La Protection juridique des majeurs
Les conséquences de la dépendance te de la perte d’autonomie sont nombreuses et affectent à la fois les relations affectives, humaines, mais aussi les relations sociales. Les personnes qui souffrent d’une grande dépendance sont particulièrement vulnérables, et il importe de les protéger tout particulièrement.
Voilà pourquoi le législateur a prévu différentes catégories de protection afin de prévenir les conséquences de la dépendance sur les actes formels quotidiens qui peuvent engager la responsabilité de la personne âgée elle-même, ses droits ou encore ses finances.
Parmi tout l’arsenal législatif, nous retiendrons principalement trois mesures phares : la sauvegarde de justice, la curatelle et la tutelle.
La mesure de sauvegarde de justice
Elle est rapide, facile, et destinée en général à résoudre un problème immédiat, à caractère provisoire et dont les effets sont limités. La sauvegarde de justice s’adresse à la personne âgée dont les facultés mentales et /ou physiques sont altérées de façon passagère ou bien en attente de l’ouverture d’une mesure de tutelle ou de curatelle
La sauvegarde de justice prise par
· la personne âgée elle –même , son conjoint, sa famille,
· Le médecin traitant, par simple déclaration au Procureur de la République
· Le médecin hospitalier , par simple déclaration au procureur de la République
· Le juge des tutelles , lors de la procédure de mise sous tutelle ou curatelle pour la durée de l’instance
Il existe deux possibilités de mise en sauvegarde : judiciaire et médicale.

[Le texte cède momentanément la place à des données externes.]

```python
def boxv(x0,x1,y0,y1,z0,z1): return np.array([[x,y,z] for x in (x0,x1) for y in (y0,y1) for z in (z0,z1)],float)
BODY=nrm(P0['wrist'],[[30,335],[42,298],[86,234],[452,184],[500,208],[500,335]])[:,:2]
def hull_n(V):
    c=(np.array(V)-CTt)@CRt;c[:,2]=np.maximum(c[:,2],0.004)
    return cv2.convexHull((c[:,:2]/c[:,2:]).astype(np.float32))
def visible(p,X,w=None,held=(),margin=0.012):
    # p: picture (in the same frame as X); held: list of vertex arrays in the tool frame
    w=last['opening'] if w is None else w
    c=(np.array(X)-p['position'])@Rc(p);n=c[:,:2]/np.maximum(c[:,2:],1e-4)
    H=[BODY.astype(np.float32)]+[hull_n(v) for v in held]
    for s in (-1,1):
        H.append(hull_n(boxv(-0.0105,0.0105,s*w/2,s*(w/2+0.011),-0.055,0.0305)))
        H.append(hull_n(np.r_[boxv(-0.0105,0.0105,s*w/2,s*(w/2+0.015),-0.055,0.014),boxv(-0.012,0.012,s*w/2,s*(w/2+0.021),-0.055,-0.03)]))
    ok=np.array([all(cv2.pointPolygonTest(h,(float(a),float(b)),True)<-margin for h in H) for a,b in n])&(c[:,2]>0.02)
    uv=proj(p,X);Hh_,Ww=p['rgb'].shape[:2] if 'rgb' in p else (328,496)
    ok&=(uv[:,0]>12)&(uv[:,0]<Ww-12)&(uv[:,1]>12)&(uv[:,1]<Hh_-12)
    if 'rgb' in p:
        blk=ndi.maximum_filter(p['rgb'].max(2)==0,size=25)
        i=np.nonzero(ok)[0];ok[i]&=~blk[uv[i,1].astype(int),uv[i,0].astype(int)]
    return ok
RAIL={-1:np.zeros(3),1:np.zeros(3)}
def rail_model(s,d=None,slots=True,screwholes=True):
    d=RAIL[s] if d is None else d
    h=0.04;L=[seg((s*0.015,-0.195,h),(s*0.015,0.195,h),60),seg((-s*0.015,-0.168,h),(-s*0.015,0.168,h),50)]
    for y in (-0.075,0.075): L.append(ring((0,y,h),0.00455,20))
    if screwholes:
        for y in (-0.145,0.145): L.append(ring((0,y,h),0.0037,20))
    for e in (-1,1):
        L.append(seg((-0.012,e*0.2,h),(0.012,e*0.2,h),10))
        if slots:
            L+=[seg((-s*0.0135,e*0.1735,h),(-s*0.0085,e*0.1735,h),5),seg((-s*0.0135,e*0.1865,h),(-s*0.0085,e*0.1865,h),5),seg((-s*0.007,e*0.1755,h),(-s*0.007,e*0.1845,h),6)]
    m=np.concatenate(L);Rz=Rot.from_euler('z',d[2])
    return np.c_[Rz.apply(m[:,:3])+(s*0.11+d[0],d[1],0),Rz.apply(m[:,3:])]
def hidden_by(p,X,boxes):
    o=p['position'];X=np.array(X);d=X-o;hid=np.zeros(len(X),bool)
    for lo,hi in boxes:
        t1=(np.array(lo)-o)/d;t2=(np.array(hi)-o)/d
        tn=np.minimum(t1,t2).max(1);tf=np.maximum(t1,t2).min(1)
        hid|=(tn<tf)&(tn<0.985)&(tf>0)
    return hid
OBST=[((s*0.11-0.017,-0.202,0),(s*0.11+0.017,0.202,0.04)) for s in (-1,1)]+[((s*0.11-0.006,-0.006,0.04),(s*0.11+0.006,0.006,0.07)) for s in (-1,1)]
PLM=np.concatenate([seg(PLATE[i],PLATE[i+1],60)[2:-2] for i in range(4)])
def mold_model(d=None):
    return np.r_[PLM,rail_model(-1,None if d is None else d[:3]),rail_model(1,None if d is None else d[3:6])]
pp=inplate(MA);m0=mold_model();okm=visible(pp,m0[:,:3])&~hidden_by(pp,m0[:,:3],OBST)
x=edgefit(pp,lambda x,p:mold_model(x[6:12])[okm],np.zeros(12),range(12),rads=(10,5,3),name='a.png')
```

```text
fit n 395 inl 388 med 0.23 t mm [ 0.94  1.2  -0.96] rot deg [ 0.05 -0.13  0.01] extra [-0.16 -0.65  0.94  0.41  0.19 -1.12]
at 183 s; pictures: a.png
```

· La sauvegarde judiciaire est décidée par le juge des tutelles, en particulier s’il est saisi d’une demande de mise sous tutelle ou curatelle nécessitant une mise immédiate sous sauvegarde de justice.

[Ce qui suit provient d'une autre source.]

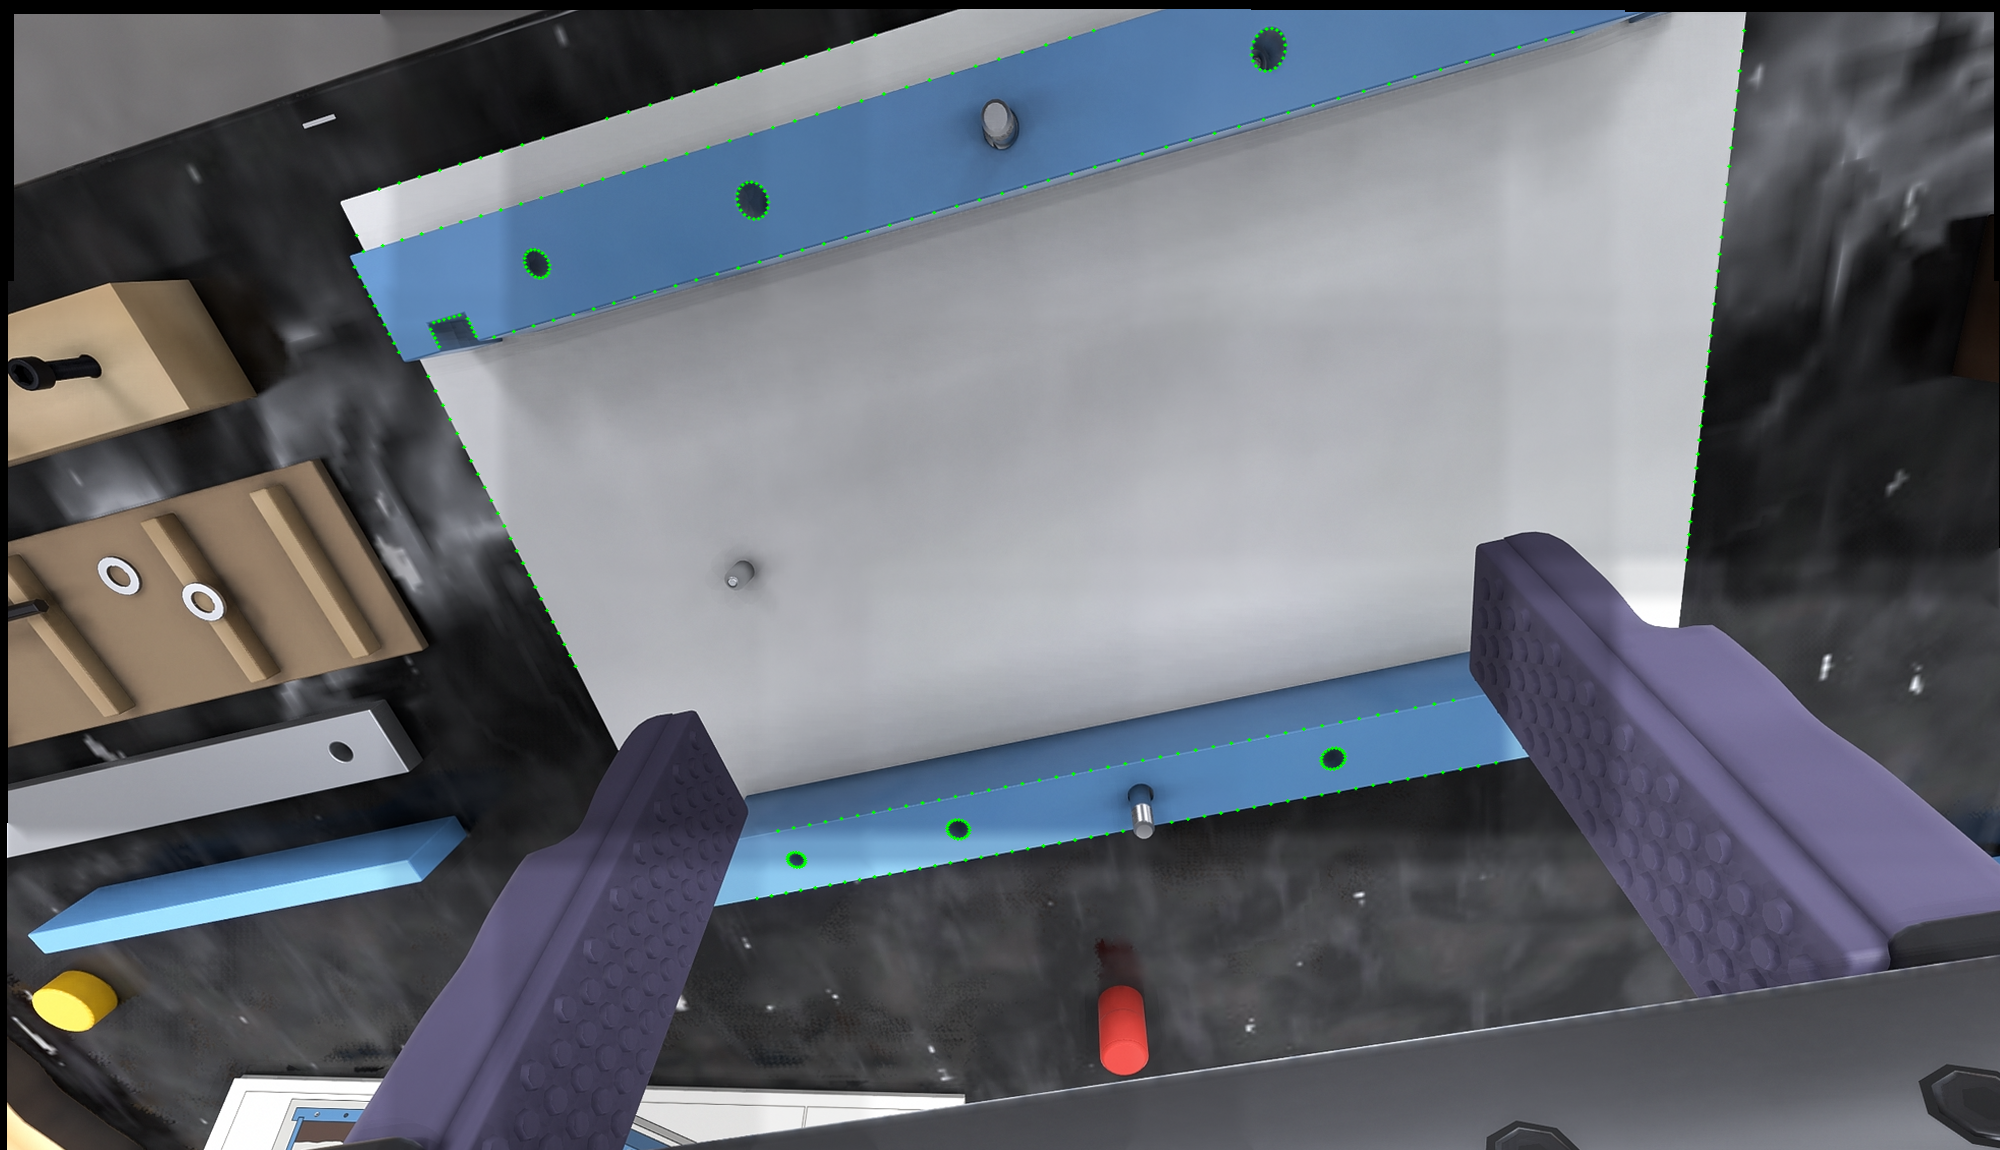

· La sauvegarde médicale est demandée par le médecin traitant de la personne, auprès du procureur de la République. Cette déclaration doit être confirmée par un médecin spécialiste.
La personne placée sous sauvegarde de justice continuer de jouir de sa pleine capacité juridique, mais elle est protégée contre les conséquences de ses actes. Ainsi, ses engagements sont valables, mais ils peuvent être réduits ou annulés le plus souvent par une action en justice, si le demandeur apporte la preuve de l’altération des facultés mentales. Un mandataire spécial sera ainsi désigné par le juge. Il interviendra pour les actes urgents et importants. Sa mission s’appliquera aux actes urgents et elle sera impérativement délimitée (encaisser des revenus, régler des dépenses courantes, faire un inventaire du patrimoine ou des dettes, préparer la vente d’une maison ou la résiliation d’un bail).
La mesure de curatelle
La curatelle concerne la personne âgée dont les facultés mentales et ou physiques sont altérées ou déficientes. L’expression de la volonté est déficitaire, mais celle-ci n’est pas hors d’état d’agir elle même.

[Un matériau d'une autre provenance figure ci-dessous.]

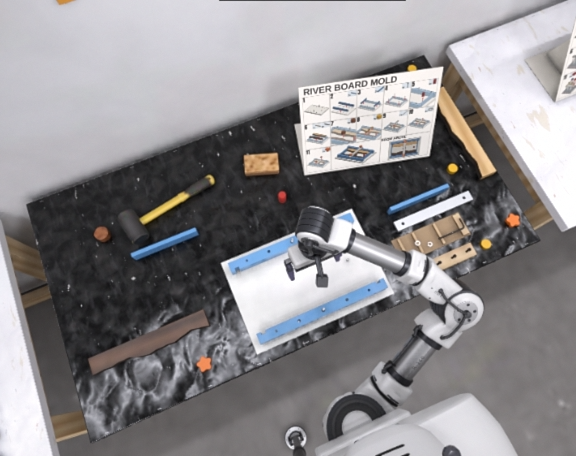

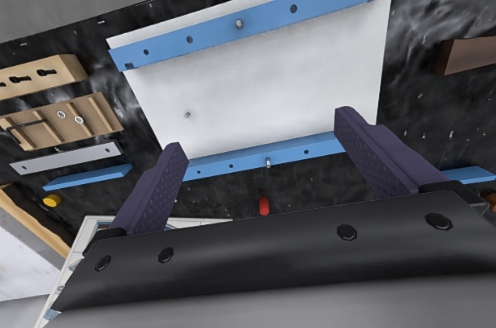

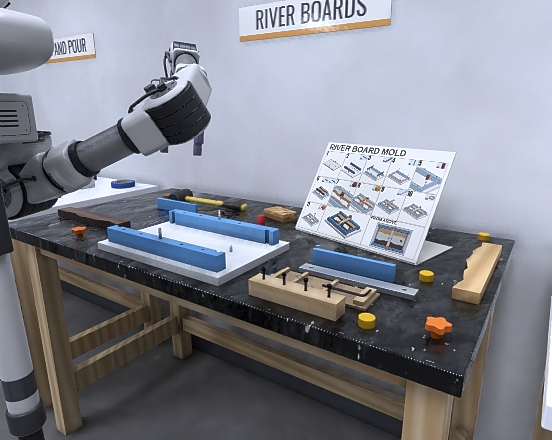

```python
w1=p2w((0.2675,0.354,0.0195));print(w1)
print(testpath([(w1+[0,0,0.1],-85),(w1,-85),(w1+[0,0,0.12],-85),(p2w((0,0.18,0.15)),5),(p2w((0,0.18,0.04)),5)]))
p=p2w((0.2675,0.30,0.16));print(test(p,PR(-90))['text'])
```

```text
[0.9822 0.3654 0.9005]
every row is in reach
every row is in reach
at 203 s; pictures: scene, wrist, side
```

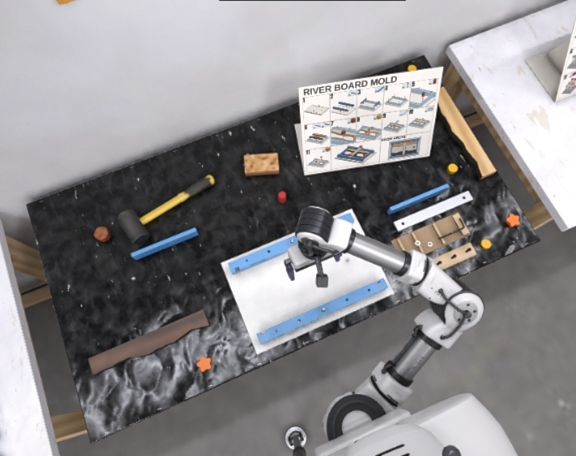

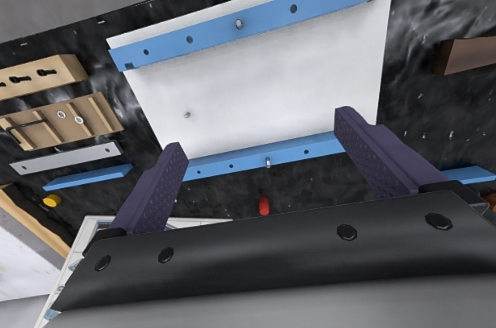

La curatelle qu’elle soit simple ou renforcée est un régime de protection intermédiaire entre la sauvegarde de justice et tutelle. La personne âgée est alors considérée comme ayant besoin d’être conseillé ou contrôlé dans les actes de la vie civile.
Il s’agit d‘une simple assistance : la personne âgée peut gérer son patrimoine, mais avec l’accord d’un curateur pour les actes importants de la vie civile. La curatelle s’adresse donc à des incapacités partielles.
La mesure de tutelle
La tutelle est le régime de protection le plus complet concernant la personne âgée dont l’altération des facultés, physiques et/ou psychiques est suffisamment grave et habituelle. Il s’agit d’une représentation de la personne âgée de manière permanent et continue dans les actes de al vie civile. La tutelle concerne la personne âgée ayant une incapacité civile presque totale.
La demande de tutelle peut être effectuée par :
- La personne elle-même,
- Son conjoint, s'ils vivent ensemble,
- Ses descendants, ascendants, frères ou sœurs,
- Le curateur, si une curatelle a été précédemment ouverte.
Le juge des tutelles (tribunal d'instance) peut également se saisir d'office, notamment si la personne à protéger n'a pas de famille, si le cas lui est signalé par des voisins, le médecin traitant.